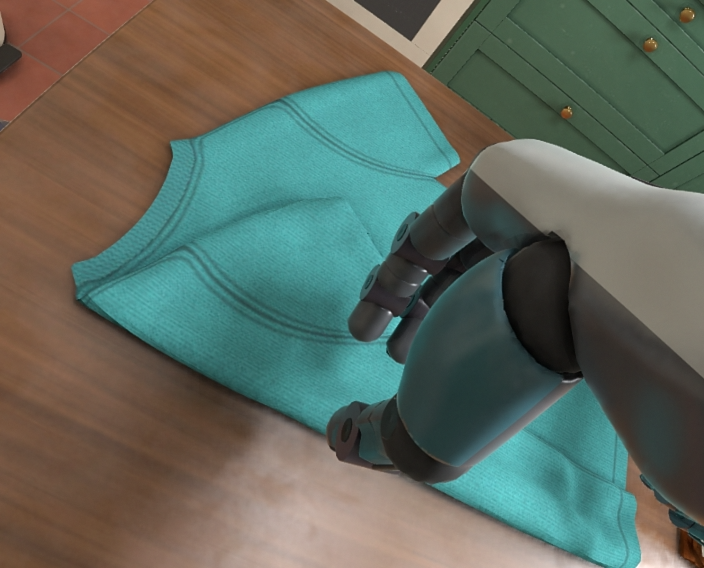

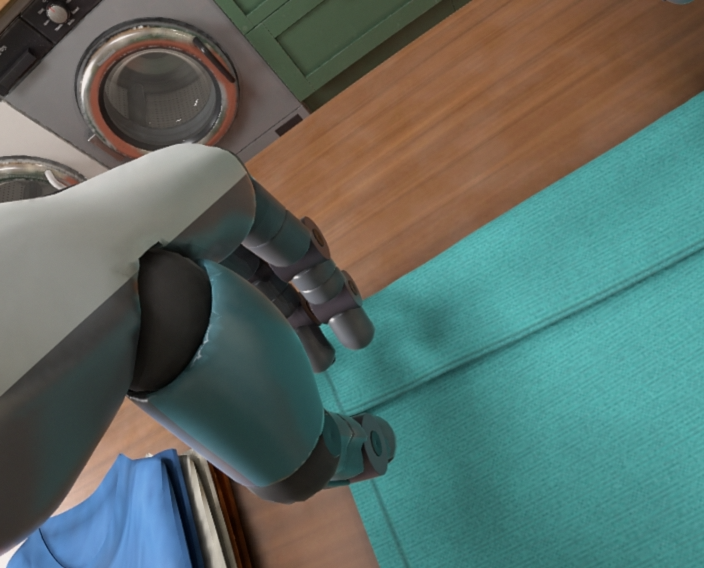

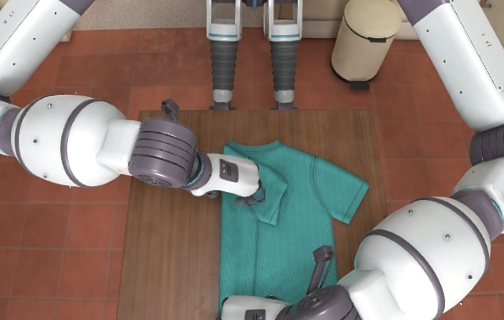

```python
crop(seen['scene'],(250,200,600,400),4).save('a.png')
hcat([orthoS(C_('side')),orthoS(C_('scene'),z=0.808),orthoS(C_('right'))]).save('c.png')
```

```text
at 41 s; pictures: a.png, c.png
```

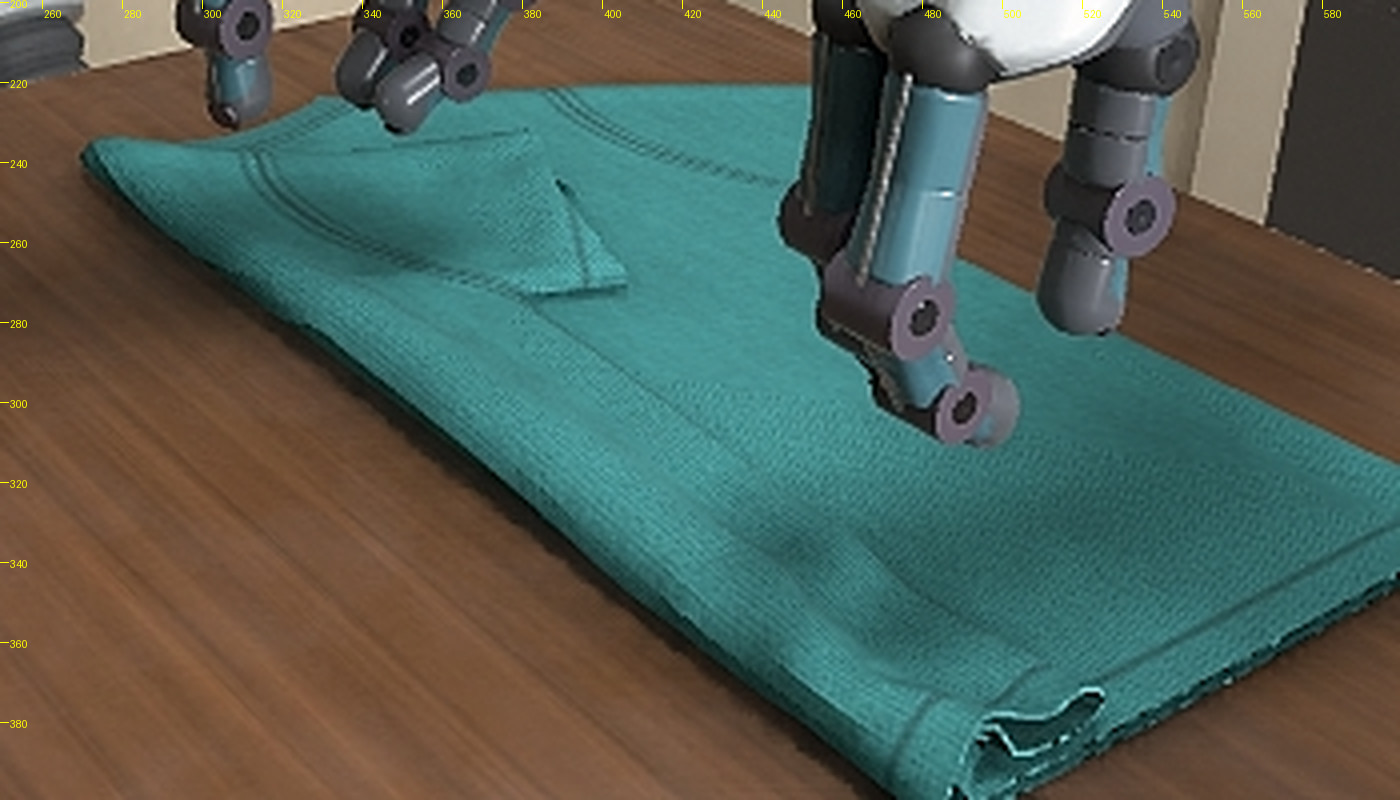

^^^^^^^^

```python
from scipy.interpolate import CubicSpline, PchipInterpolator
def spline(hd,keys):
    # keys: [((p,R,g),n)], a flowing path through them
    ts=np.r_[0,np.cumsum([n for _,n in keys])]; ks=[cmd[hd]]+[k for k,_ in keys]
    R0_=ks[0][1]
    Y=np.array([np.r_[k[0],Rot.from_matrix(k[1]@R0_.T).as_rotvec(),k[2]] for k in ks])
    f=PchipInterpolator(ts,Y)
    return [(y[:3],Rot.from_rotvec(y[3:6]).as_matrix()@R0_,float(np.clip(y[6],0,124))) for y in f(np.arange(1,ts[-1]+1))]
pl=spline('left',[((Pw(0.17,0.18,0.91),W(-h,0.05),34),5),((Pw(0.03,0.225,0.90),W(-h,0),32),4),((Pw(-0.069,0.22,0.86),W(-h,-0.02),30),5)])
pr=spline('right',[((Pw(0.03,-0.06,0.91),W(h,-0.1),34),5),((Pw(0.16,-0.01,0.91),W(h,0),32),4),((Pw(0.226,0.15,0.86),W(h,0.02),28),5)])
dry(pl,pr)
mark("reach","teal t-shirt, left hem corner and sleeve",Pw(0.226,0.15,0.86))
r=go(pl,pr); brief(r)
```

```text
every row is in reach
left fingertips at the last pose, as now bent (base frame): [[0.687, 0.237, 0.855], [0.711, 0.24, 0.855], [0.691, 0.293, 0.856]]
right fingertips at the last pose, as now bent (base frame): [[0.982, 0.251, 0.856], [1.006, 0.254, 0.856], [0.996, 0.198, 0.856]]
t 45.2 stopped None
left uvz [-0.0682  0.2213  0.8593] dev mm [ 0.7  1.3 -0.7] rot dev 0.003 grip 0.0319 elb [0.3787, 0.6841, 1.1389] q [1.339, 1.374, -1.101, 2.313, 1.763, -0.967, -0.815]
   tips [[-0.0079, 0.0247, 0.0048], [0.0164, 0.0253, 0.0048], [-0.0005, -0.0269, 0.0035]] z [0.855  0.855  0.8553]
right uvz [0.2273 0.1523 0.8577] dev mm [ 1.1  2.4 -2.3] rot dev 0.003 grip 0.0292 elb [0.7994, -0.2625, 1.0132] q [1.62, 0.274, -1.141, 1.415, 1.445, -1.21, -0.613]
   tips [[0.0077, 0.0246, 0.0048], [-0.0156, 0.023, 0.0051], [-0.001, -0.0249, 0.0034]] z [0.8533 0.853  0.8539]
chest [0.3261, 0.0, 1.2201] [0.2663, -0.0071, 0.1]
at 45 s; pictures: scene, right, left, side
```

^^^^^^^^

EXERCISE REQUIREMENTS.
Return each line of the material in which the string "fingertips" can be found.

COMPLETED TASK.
left fingertips at the last pose, as now bent (base frame): [[0.687, 0.237, 0.855], [0.711, 0.24, 0.855], [0.691, 0.293, 0.856]]
right fingertips at the last pose, as now bent (base frame): [[0.982, 0.251, 0.856], [1.006, 0.254, 0.856], [0.996, 0.198, 0.856]]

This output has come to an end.